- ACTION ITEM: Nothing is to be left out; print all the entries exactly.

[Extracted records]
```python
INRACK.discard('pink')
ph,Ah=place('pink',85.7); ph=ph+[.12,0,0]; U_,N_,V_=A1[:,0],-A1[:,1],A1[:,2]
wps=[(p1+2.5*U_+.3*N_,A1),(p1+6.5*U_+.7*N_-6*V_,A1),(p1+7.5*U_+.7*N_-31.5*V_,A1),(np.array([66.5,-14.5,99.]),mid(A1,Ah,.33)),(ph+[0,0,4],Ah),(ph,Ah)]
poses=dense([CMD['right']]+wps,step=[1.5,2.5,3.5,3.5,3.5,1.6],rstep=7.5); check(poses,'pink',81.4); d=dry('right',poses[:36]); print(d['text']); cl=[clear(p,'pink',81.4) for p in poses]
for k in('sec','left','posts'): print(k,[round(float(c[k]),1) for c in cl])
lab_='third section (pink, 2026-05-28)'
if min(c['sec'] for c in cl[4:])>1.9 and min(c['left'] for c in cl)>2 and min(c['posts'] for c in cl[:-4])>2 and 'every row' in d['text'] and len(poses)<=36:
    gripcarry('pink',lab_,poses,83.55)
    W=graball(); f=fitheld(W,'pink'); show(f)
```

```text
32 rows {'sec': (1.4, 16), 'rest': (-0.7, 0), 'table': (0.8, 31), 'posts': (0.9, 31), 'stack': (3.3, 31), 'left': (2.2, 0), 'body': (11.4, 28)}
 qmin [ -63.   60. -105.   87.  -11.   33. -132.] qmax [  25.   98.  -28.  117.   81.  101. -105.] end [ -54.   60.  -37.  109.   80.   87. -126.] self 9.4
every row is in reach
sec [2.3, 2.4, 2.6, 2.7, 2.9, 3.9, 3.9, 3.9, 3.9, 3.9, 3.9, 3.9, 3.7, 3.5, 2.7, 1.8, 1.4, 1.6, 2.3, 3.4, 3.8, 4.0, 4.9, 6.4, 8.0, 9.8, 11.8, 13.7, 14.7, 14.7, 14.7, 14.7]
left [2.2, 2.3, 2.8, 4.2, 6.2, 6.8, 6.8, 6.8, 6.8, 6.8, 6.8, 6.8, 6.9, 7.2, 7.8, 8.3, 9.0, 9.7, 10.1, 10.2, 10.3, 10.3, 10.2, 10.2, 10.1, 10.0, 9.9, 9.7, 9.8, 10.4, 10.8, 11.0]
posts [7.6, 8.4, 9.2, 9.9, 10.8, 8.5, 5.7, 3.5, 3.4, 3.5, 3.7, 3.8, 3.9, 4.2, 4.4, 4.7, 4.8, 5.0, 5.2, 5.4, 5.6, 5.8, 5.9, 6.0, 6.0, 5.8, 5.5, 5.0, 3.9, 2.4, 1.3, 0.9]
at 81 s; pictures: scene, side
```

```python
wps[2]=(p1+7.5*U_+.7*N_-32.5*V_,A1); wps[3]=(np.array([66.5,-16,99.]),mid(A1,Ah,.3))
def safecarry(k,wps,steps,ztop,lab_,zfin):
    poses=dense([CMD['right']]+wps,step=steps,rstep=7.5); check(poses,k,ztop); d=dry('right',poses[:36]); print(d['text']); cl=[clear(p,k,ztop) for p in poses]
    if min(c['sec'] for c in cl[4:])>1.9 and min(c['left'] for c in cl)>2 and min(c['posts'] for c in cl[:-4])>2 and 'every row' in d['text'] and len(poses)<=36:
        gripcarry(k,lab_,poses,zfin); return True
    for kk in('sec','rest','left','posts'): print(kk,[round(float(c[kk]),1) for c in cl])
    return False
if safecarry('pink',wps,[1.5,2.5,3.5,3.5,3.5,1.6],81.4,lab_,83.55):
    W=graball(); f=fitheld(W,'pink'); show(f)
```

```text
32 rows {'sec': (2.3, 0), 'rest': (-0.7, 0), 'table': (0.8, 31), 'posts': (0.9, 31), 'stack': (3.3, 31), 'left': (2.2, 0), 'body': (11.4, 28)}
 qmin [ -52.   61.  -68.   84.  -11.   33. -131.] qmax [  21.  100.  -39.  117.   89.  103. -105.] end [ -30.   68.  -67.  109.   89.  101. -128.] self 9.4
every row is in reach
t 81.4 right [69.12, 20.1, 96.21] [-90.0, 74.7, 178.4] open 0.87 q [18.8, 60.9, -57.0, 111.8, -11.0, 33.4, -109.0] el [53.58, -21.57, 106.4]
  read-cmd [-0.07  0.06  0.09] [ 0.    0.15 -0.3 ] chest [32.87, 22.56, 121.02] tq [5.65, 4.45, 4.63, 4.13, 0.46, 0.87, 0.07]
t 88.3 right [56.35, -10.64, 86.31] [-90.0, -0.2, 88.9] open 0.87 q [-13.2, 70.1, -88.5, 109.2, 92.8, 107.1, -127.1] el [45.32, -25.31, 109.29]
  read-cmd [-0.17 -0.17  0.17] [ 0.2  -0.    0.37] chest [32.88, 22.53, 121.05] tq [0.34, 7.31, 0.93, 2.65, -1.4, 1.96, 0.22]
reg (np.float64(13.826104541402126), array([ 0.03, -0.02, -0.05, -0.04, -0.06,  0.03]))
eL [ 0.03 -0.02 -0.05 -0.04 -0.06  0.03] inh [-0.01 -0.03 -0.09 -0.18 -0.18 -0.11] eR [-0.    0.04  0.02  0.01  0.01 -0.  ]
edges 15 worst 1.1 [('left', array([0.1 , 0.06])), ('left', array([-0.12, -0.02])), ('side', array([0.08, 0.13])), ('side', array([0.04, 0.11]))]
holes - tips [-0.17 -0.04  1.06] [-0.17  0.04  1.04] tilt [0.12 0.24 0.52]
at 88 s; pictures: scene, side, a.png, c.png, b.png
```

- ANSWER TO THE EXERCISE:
```python
INRACK.discard('pink')
ph,Ah=place('pink',85.7); ph=ph+[.12,0,0]; U_,N_,V_=A1[:,0],-A1[:,1],A1[:,2]
wps=[(p1+2.5*U_+.3*N_,A1),(p1+6.5*U_+.7*N_-6*V_,A1),(p1+7.5*U_+.7*N_-31.5*V_,A1),(np.array([66.5,-14.5,99.]),mid(A1,Ah,.33)),(ph+[0,0,4],Ah),(ph,Ah)]
poses=dense([CMD['right']]+wps,step=[1.5,2.5,3.5,3.5,3.5,1.6],rstep=7.5); check(poses,'pink',81.4); d=dry('right',poses[:36]); print(d['text']); cl=[clear(p,'pink',81.4) for p in poses]
for k in('sec','left','posts'): print(k,[round(float(c[k]),1) for c in cl])
lab_='third section (pink, 2026-05-28)'
if min(c['sec'] for c in cl[4:])>1.9 and min(c['left'] for c in cl)>2 and min(c['posts'] for c in cl[:-4])>2 and 'every row' in d['text'] and len(poses)<=36:
    gripcarry('pink',lab_,poses,83.55)
    W=graball(); f=fitheld(W,'pink'); show(f)
```

```text
32 rows {'sec': (1.4, 16), 'rest': (-0.7, 0), 'table': (0.8, 31), 'posts': (0.9, 31), 'stack': (3.3, 31), 'left': (2.2, 0), 'body': (11.4, 28)}
 qmin [ -63.   60. -105.   87.  -11.   33. -132.] qmax [  25.   98.  -28.  117.   81.  101. -105.] end [ -54.   60.  -37.  109.   80.   87. -126.] self 9.4
every row is in reach
sec [2.3, 2.4, 2.6, 2.7, 2.9, 3.9, 3.9, 3.9, 3.9, 3.9, 3.9, 3.9, 3.7, 3.5, 2.7, 1.8, 1.4, 1.6, 2.3, 3.4, 3.8, 4.0, 4.9, 6.4, 8.0, 9.8, 11.8, 13.7, 14.7, 14.7, 14.7, 14.7]
left [2.2, 2.3, 2.8, 4.2, 6.2, 6.8, 6.8, 6.8, 6.8, 6.8, 6.8, 6.8, 6.9, 7.2, 7.8, 8.3, 9.0, 9.7, 10.1, 10.2, 10.3, 10.3, 10.2, 10.2, 10.1, 10.0, 9.9, 9.7, 9.8, 10.4, 10.8, 11.0]
posts [7.6, 8.4, 9.2, 9.9, 10.8, 8.5, 5.7, 3.5, 3.4, 3.5, 3.7, 3.8, 3.9, 4.2, 4.4, 4.7, 4.8, 5.0, 5.2, 5.4, 5.6, 5.8, 5.9, 6.0, 6.0, 5.8, 5.5, 5.0, 3.9, 2.4, 1.3, 0.9]
at 81 s; pictures: scene, side
```

```python
wps[2]=(p1+7.5*U_+.7*N_-32.5*V_,A1); wps[3]=(np.array([66.5,-16,99.]),mid(A1,Ah,.3))
def safecarry(k,wps,steps,ztop,lab_,zfin):
    poses=dense([CMD['right']]+wps,step=steps,rstep=7.5); check(poses,k,ztop); d=dry('right',poses[:36]); print(d['text']); cl=[clear(p,k,ztop) for p in poses]
    if min(c['sec'] for c in cl[4:])>1.9 and min(c['left'] for c in cl)>2 and min(c['posts'] for c in cl[:-4])>2 and 'every row' in d['text'] and len(poses)<=36:
        gripcarry(k,lab_,poses,zfin); return True
    for kk in('sec','rest','left','posts'): print(kk,[round(float(c[kk]),1) for c in cl])
    return False
if safecarry('pink',wps,[1.5,2.5,3.5,3.5,3.5,1.6],81.4,lab_,83.55):
    W=graball(); f=fitheld(W,'pink'); show(f)
```

```text
32 rows {'sec': (2.3, 0), 'rest': (-0.7, 0), 'table': (0.8, 31), 'posts': (0.9, 31), 'stack': (3.3, 31), 'left': (2.2, 0), 'body': (11.4, 28)}
 qmin [ -52.   61.  -68.   84.  -11.   33. -131.] qmax [  21.  100.  -39.  117.   89.  103. -105.] end [ -30.   68.  -67.  109.   89.  101. -128.] self 9.4
every row is in reach
t 81.4 right [69.12, 20.1, 96.21] [-90.0, 74.7, 178.4] open 0.87 q [18.8, 60.9, -57.0, 111.8, -11.0, 33.4, -109.0] el [53.58, -21.57, 106.4]
  read-cmd [-0.07  0.06  0.09] [ 0.    0.15 -0.3 ] chest [32.87, 22.56, 121.02] tq [5.65, 4.45, 4.63, 4.13, 0.46, 0.87, 0.07]
t 88.3 right [56.35, -10.64, 86.31] [-90.0, -0.2, 88.9] open 0.87 q [-13.2, 70.1, -88.5, 109.2, 92.8, 107.1, -127.1] el [45.32, -25.31, 109.29]
  read-cmd [-0.17 -0.17  0.17] [ 0.2  -0.    0.37] chest [32.88, 22.53, 121.05] tq [0.34, 7.31, 0.93, 2.65, -1.4, 1.96, 0.22]
reg (np.float64(13.826104541402126), array([ 0.03, -0.02, -0.05, -0.04, -0.06,  0.03]))
eL [ 0.03 -0.02 -0.05 -0.04 -0.06  0.03] inh [-0.01 -0.03 -0.09 -0.18 -0.18 -0.11] eR [-0.    0.04  0.02  0.01  0.01 -0.  ]
edges 15 worst 1.1 [('left', array([0.1 , 0.06])), ('left', array([-0.12, -0.02])), ('side', array([0.08, 0.13])), ('side', array([0.04, 0.11]))]
holes - tips [-0.17 -0.04  1.06] [-0.17  0.04  1.04] tilt [0.12 0.24 0.52]
at 88 s; pictures: scene, side, a.png, c.png, b.png
```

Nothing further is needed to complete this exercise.